Friedman responded: “Then why not dig with spoons?”

Annecdotal obviously. But I have a number of right leaning friends who think that way. They believe because they had the wherewithall to go to decent college (being from white, upper middle class suburban homes), landed jobs in some large corporation and have worked their way up to middle management and earn a six figure income, they are the embodiment of Ayn Rand’s philosophy on entrepreneurship and personal achievement. As opposed to just some well functioning cog in a giant corporate aparatus.

Not to pick on Rand Rover, but I don’t think Ms. Rand had being a tax attorney in mind when she wrote Atlas Shrugged.

Middle managers? Hah! At best an Eddie Willers, not a Hank Reardon.

We’re talking tax policy here not basic economics.

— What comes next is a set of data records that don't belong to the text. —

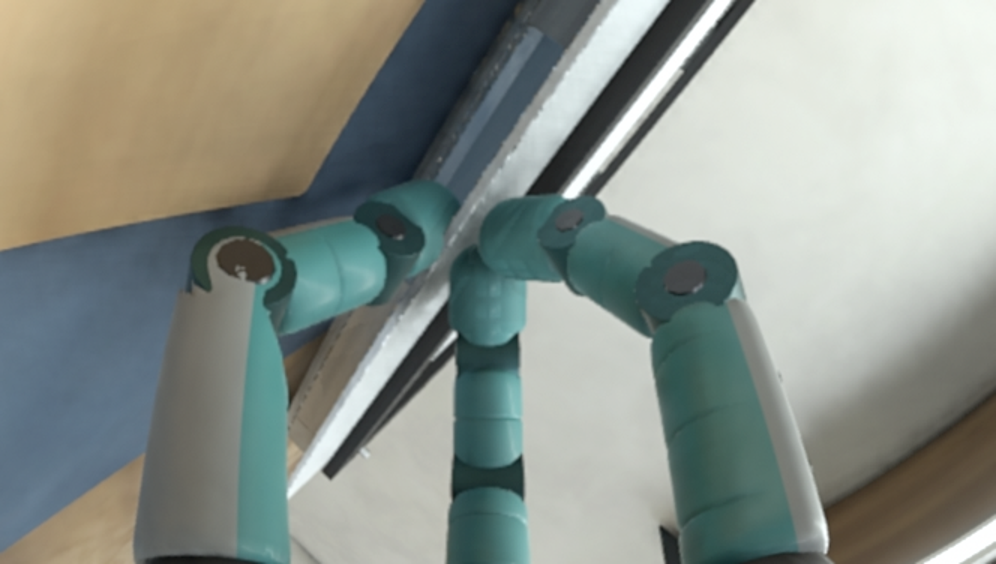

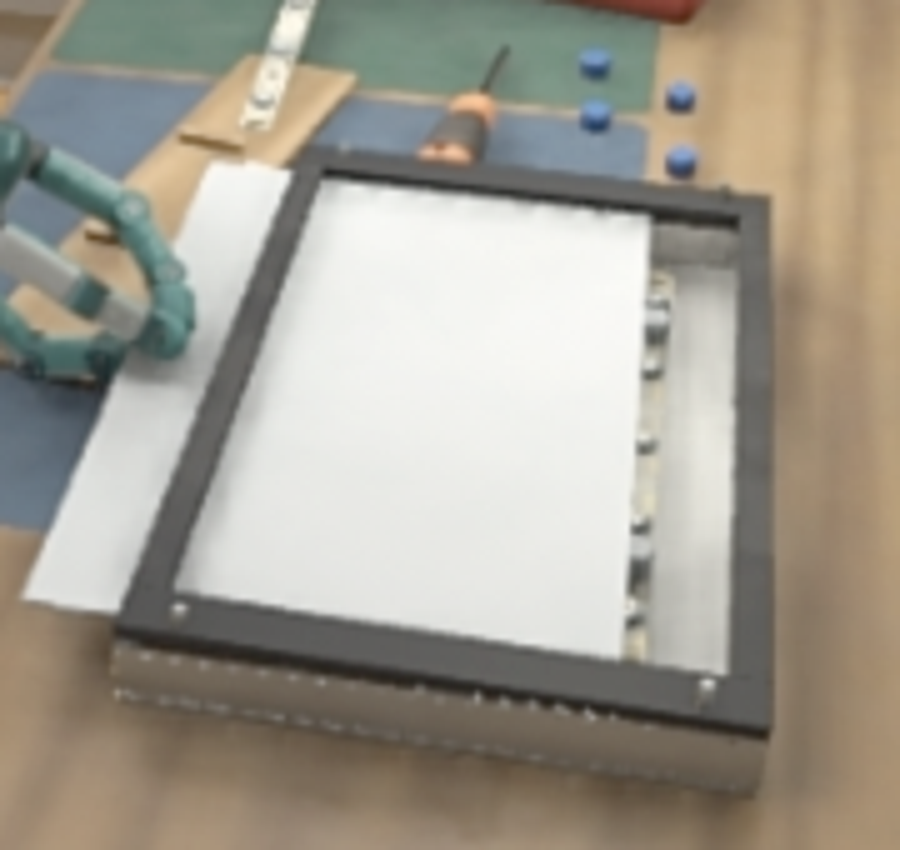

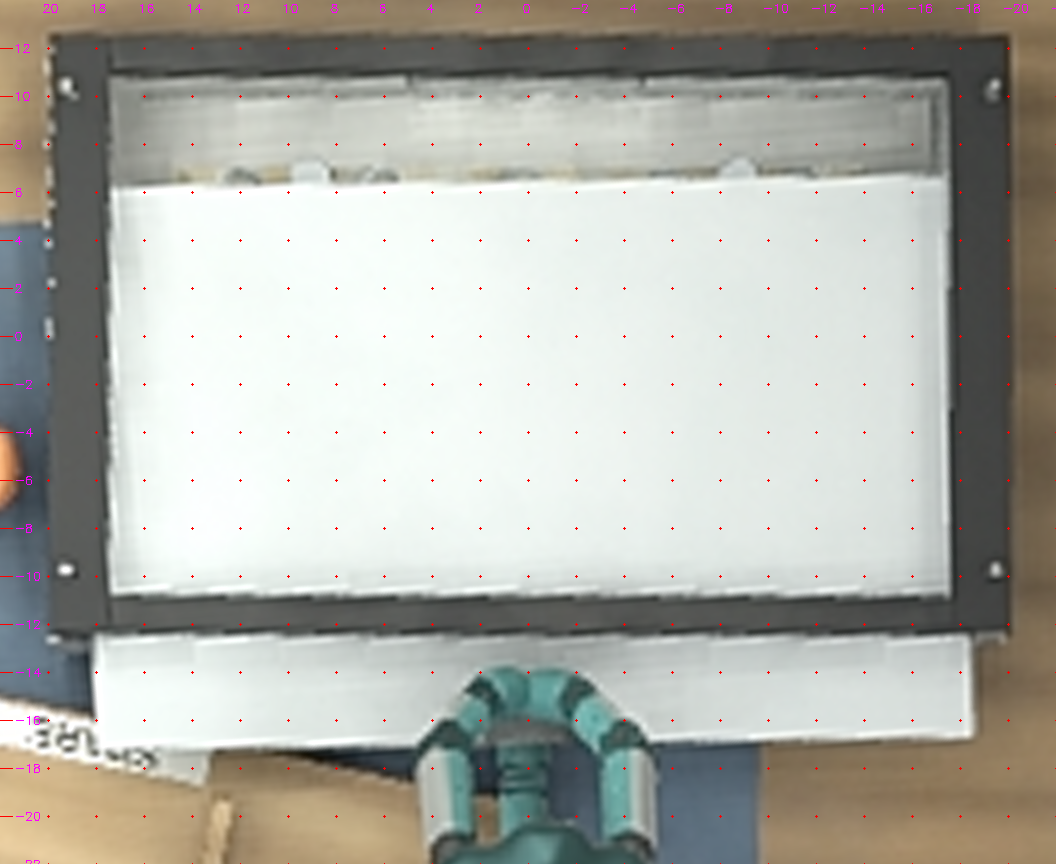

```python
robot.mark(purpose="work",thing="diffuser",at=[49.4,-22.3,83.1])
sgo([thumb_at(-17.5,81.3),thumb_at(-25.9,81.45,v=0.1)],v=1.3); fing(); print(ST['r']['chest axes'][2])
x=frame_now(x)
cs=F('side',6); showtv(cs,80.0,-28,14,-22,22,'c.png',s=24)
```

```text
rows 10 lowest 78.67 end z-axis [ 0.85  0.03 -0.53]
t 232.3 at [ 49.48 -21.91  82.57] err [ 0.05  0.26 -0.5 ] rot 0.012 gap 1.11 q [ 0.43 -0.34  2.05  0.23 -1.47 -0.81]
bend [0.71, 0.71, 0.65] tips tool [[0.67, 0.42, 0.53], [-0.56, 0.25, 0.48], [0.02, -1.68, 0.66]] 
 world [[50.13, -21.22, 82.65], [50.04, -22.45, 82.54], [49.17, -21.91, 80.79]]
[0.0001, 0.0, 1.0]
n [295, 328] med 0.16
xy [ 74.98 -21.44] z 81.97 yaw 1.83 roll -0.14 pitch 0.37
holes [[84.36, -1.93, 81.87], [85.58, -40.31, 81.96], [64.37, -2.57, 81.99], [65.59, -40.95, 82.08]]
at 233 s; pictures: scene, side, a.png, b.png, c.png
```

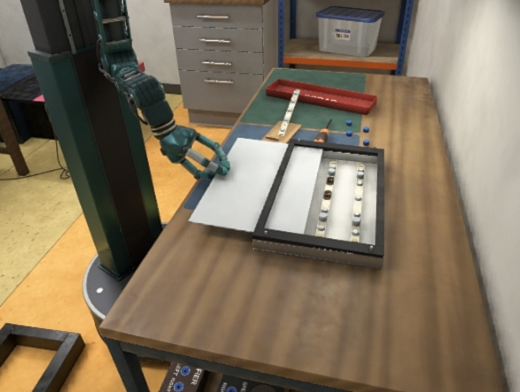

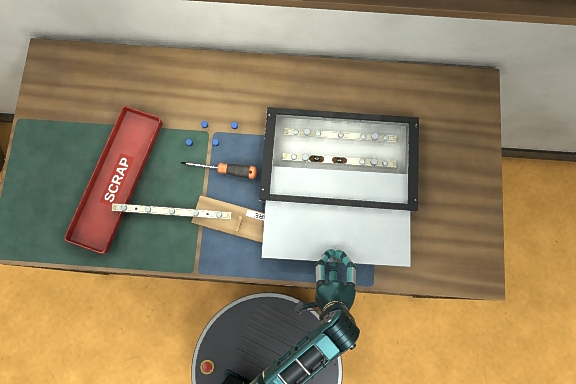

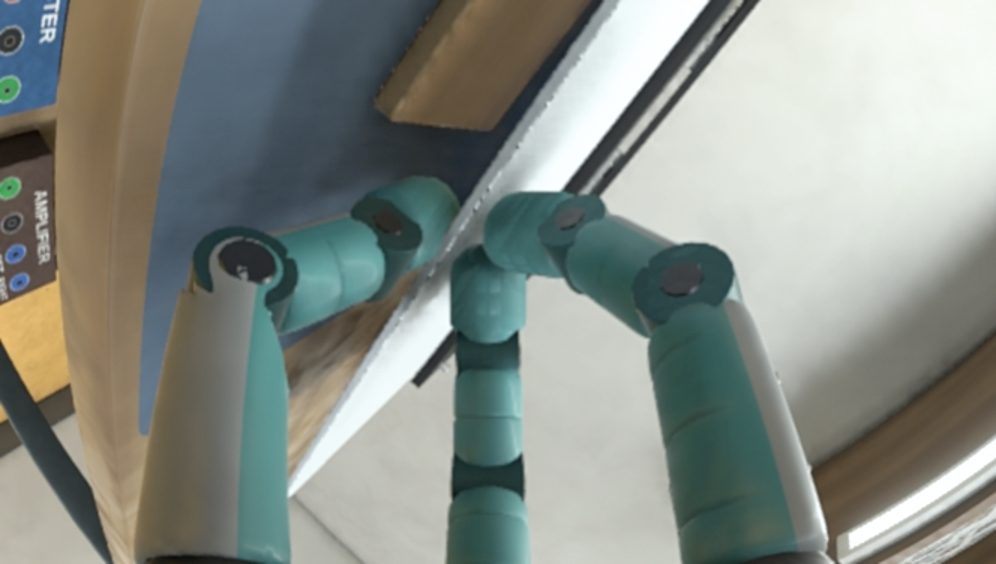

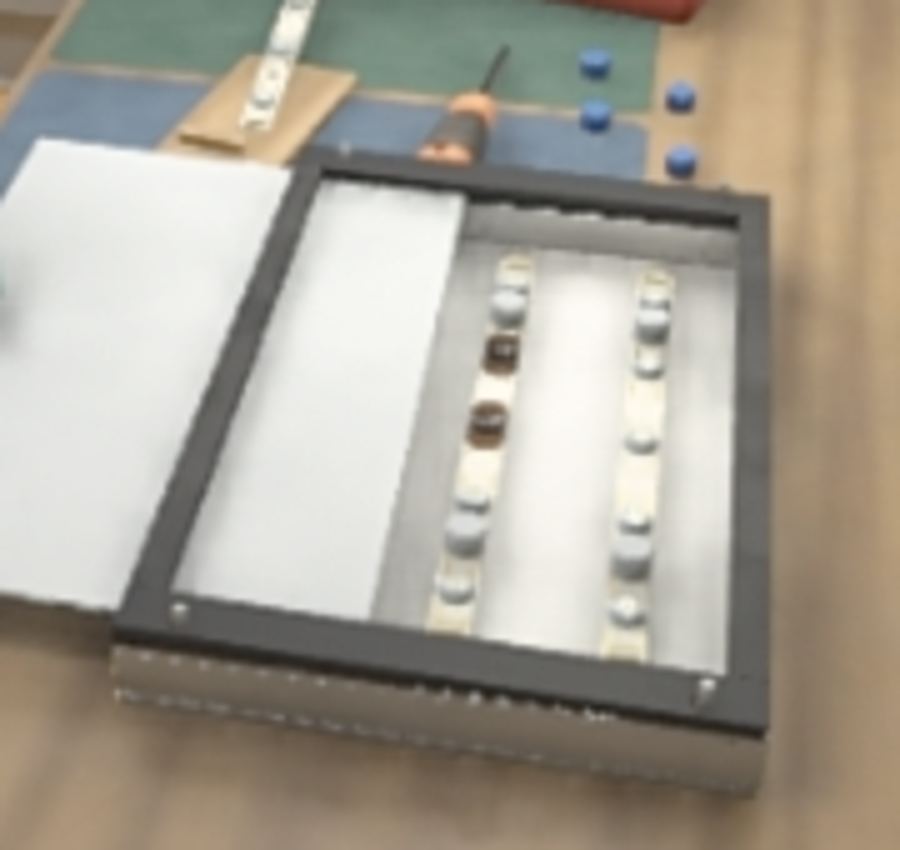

The argument that’s been made by people like you for the last thirty years is the government should have a tax policy which lowers taxes on the wealthy. The claimed justification for this has been that the wealthy will use this extra money to create jobs.

What we’re discussing here is the possibility of a new direction. Instead of having a tax policy that favors the people who do the hiring, how about a tax policy that favors the people who get hired?

If you think tax policy shouldn’t show favoritism or be used as a means of influencing the economy, then explain why conservatives have been demanding such a tax policy for the last three decades.

It’s a good story. OT, but it wasn’t Friedman, and in fact nobody knows for sure who said it first. It appears at least as early as 1935, when Friedman was a research assistant and nobody would have much remembered him saying anything.

Cute. :wink:

You are not understanding how the conservative tax policies relate to the economy as a whole. If you tax something there will be less of it. In England a couple hundred years ago they taxed windows and as a result houses had windows bricked up and new homes were built with fewer window. It is estimated that for every ten percent increase in cigarette prices taxes add youth smoking goes down seven percent. This is true for income as well. None of this is controversial and is probably intuitive for most people.
Raising taxes on income discourages people from working, shrinking the economy. Since basic economics shows that the wealthy are the most productive, high taxes on the wealthy discourages the most productive citizens from working and contributing to the economy, those taxes hurt the economy the most. An economy that is not growing makes it hard for people to get jobs. Thus conservatives want low taxes on the rich because we want a vibrant economy with lots of jobs, not because we like rich people. (Although there are some rich people we like)
Despite the idea that supply siders have been in control of the tax policy for the last thirty years, the reality is that America has the most progressive national income tax policy in the world. The bottom fifth of income pays 1.9% tax rate, the 2nd fifth pay 9.5%, the middle fifth pays 15.6% the second highest pays 19%, and the richest pays 28.1%. If you factor in transfers the bottom 60% is a net recipient of government money. Cite
So if the idea is to use the income tax system to benefit the middle and lower classes that is what is occuring now.

That is clearly not the case. Nobody quits their $250,000 a year job because their taxes went up a bit.

Raising taxes decreases purchasing power which in terms decreases demand for goods and services.

Welfare discourages people from working because the marginal income from taking a low-wage job over just collecting a check isn’t worth the time and labor. Moral hazard and all that.

That is overly simplistic though. We recognize as a society that there is a value to having social safety nets to allow people to get back on their feet rather then allowing temporary setbacks to become permenant disasters.